Hey, any advice here would be greatly received.
My husband of 6 years (together about 8yrs prior) seems to be suffering from stress, anger and anxiety at the moment. It’s been on and off like this for years but currently I am struggling to deal with it.
We have a daughter aged 19 months and another on the way and I’m really worried that I’m going to end up bringing two children up alone.
Our marriage is in a state, he’s always rude to me, swearing at me, has such a short fuse and loses at me all the time. Rather than talk heoighbour issues or let me speak he always says he can’t deal with it, when I try to explain my side he tells me to shut up and then to F* off all the time. He can’t take any criticism and uses the terms that I’m “gobbling off” or having a “hissy fit” when I try to explain, I find his very sexist. In the car the other day he was rude to me and told me to get out of the car and walk or shut up because he was trying to drive. This was all over the fact that he thought our daughter needed to go to docs for nappy rash. All I said is that my mum was coming over in the morning and I’d take her in the afternoon. He gave me a foul look and said that obviously my mum coming over was more important than our diapers welfare. This was simply not the case and deeply upset me. I tried to explain but he wouldn’t listen and told me to shut up. I cried when we got home and he did not seem to care, he still has not apologised.
Things have go far worse since then and hurtful things have been said from both sides. He’s made me cry nearly every other day for the last two because of his foul looks at me and disgusting language. He always tries to tell me what to do and how to be round our daughter and makes me feel like I’m not a good mother.
His anger is awful and he snaps all of the time. I’ve tried so hard to be understanding and have tried to help him de-stress but he takes it all out on me. I’m at the end of my tether and I feel we should be excited about this new baby instead I cry all of the time and we fight constantly. He always says not to argue in front of our daughter, which I agree with but even when I’m not arguing and just bring something even slightly contentious he can’t handle it and shouts. He’s called me childish and names in front of our daughter and tells me to shut up.
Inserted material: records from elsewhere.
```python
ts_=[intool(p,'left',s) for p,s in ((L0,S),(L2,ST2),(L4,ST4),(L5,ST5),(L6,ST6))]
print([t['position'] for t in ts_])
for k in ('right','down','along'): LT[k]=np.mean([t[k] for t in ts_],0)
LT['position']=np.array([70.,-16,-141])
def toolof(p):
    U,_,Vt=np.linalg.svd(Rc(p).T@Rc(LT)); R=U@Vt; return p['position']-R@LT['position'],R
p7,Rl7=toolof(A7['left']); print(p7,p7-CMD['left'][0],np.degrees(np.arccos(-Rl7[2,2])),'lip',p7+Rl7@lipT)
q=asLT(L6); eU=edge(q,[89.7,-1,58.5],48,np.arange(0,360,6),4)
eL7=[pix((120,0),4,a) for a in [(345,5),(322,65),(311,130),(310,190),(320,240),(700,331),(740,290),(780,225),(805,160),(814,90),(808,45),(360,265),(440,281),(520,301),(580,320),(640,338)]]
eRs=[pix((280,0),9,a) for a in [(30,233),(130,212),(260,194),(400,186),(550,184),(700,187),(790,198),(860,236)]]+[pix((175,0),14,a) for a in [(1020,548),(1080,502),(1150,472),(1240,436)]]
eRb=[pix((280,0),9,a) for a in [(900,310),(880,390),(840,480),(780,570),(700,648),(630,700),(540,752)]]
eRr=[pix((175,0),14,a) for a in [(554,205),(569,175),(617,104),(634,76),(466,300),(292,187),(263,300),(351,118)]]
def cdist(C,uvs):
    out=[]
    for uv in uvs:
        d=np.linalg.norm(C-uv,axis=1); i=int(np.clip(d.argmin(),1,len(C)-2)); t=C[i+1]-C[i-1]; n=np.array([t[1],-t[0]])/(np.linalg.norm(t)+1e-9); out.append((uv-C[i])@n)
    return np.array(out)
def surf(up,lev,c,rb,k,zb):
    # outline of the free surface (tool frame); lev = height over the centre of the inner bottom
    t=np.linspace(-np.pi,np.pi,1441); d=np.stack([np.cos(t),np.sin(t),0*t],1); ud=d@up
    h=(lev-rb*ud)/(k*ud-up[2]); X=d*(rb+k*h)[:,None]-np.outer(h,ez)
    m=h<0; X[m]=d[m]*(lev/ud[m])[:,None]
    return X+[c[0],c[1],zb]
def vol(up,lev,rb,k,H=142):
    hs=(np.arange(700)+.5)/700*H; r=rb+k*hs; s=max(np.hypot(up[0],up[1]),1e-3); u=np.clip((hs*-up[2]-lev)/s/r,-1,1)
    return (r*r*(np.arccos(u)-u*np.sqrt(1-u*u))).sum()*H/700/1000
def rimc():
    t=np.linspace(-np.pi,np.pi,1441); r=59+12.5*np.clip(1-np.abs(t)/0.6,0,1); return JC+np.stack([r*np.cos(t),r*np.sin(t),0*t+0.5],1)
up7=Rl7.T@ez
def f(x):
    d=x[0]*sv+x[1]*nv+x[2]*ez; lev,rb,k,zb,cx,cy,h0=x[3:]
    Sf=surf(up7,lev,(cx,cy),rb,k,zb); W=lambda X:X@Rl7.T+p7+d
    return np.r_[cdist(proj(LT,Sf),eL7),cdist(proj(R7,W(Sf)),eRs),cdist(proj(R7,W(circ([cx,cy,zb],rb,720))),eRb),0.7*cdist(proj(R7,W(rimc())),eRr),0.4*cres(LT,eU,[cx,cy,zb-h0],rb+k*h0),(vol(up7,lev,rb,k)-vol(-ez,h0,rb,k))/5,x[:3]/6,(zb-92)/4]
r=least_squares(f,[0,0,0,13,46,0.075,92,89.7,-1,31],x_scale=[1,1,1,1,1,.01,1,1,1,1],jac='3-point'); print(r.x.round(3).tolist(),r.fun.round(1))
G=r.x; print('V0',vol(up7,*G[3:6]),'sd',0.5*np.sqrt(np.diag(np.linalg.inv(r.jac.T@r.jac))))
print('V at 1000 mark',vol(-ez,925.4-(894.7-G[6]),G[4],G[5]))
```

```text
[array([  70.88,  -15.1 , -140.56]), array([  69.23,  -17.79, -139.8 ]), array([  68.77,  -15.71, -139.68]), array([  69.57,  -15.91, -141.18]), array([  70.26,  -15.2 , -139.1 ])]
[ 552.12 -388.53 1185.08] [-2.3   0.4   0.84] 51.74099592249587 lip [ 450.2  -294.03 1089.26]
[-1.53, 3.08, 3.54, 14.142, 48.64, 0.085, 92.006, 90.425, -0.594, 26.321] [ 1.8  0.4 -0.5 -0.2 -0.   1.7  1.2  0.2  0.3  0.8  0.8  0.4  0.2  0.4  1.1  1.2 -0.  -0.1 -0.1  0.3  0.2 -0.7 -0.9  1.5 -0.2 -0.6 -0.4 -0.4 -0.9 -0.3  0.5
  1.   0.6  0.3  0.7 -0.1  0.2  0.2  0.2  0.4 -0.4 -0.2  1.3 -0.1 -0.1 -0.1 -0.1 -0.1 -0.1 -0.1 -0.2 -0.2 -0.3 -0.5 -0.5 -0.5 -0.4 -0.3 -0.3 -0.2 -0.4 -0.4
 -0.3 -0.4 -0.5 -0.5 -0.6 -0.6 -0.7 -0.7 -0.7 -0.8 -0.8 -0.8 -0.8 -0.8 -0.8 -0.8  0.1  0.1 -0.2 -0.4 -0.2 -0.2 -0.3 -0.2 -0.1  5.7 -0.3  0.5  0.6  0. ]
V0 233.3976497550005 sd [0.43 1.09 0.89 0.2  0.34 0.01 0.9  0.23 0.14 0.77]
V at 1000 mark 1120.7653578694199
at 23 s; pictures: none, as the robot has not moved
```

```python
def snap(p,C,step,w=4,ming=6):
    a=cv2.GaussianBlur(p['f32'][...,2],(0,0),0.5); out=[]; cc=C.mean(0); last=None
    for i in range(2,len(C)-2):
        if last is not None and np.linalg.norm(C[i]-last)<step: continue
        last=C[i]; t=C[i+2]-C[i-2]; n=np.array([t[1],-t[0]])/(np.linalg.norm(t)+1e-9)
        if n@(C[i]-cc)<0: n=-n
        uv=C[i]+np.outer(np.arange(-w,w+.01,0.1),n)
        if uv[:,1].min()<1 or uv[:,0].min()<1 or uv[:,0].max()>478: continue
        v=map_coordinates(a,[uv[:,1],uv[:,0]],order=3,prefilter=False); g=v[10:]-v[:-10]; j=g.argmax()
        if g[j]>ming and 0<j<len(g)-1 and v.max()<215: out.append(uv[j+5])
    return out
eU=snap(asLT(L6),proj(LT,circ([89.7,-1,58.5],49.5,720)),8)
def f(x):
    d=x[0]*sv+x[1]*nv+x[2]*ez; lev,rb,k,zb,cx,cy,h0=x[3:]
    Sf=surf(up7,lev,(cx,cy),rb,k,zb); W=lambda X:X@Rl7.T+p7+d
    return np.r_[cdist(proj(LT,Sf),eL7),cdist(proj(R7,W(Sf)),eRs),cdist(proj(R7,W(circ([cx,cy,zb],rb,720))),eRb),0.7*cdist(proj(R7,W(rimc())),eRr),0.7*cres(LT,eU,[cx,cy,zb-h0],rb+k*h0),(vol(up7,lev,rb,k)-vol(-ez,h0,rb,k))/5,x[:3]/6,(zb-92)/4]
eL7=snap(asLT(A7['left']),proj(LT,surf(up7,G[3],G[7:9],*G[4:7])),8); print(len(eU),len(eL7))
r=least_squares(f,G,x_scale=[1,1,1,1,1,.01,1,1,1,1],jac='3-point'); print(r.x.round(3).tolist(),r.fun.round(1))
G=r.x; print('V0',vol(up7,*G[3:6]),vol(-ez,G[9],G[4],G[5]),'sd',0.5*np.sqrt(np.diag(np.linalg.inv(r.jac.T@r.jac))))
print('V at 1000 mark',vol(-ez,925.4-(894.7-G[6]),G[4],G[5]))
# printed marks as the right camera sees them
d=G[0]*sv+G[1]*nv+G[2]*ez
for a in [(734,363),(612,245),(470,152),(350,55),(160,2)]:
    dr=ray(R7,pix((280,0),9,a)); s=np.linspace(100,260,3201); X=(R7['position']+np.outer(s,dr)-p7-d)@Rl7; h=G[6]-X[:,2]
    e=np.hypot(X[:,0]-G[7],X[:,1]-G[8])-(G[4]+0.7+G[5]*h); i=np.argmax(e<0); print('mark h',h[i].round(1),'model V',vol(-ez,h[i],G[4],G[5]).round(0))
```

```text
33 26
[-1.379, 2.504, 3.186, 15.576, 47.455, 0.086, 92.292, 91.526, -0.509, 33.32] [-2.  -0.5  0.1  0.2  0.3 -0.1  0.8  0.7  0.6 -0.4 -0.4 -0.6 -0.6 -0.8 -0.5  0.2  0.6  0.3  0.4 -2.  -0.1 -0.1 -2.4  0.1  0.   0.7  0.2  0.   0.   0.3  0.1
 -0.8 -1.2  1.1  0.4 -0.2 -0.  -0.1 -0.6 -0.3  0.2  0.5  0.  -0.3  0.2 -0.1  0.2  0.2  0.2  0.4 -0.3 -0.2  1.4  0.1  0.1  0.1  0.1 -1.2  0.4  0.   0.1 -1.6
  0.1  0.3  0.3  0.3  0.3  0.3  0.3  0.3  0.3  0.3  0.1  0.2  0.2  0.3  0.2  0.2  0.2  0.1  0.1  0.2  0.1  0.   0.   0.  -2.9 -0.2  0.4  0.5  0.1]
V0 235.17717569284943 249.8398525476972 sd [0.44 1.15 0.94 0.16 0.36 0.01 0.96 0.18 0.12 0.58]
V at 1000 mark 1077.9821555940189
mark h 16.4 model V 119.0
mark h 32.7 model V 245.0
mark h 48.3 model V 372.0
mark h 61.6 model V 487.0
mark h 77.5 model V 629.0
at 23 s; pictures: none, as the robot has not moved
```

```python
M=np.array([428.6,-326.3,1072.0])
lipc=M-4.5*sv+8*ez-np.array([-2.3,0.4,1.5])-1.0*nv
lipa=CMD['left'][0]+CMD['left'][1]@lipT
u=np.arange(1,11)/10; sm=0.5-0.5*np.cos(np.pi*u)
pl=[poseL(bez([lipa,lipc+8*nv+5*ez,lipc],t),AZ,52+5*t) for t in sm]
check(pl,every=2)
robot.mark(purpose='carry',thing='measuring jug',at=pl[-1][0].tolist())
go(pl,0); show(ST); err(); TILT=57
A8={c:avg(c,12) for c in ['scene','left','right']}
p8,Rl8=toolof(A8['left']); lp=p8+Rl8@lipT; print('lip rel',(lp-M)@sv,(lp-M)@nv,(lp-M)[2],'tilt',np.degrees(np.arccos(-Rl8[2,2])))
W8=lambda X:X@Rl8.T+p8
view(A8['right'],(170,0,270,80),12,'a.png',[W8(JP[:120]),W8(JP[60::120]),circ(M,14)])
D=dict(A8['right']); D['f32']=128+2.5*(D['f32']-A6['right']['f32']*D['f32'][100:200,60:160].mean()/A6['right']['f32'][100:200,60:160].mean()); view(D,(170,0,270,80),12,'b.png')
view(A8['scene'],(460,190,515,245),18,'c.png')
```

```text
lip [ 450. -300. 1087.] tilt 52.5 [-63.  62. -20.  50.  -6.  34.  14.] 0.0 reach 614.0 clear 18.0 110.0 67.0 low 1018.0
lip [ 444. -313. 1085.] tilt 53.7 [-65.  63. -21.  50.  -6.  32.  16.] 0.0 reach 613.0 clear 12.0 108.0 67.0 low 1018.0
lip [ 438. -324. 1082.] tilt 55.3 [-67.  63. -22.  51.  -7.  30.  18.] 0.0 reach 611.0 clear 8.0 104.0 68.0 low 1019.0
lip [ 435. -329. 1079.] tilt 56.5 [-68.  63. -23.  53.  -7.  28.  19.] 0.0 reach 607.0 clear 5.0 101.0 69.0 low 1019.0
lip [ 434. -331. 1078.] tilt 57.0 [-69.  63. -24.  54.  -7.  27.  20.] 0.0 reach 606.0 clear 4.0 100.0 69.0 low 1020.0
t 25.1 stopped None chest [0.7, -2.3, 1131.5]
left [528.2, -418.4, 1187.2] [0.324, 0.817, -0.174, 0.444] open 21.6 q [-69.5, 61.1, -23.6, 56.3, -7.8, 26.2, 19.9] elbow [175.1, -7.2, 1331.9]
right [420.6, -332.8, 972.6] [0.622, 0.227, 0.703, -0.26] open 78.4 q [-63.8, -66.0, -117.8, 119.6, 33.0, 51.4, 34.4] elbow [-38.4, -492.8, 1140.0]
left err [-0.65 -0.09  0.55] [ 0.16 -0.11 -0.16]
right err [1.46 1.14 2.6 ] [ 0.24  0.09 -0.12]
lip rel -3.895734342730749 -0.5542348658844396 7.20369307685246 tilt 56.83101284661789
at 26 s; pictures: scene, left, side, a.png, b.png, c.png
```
I’ve told him he must go to CBT or we do marriage counselling to sort his anger and stress out but in the meantime I feel like rubbish. We are sleeping in seperate rooms and barely speak. He has a manual job and works hard which he hates and when he gets home I worry what mood he’ll be in. I could be in such a good mood but he always seems to spoil it. It’s not good for my welfare not my daughters. Anyone else been in a similar situation?